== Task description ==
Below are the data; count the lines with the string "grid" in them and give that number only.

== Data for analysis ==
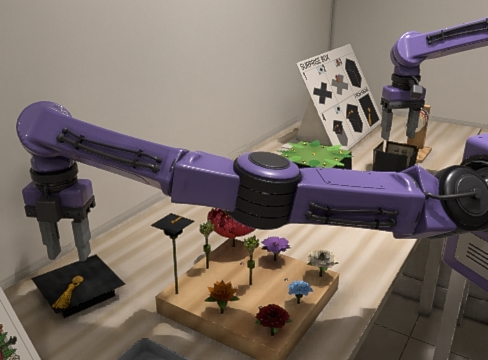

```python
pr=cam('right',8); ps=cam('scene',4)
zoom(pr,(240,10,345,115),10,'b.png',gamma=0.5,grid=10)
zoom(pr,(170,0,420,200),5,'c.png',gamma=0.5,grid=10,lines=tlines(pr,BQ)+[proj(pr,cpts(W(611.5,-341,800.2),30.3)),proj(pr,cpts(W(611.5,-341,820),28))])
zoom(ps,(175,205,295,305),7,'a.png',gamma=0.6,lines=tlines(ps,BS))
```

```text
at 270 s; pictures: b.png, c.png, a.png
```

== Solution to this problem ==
2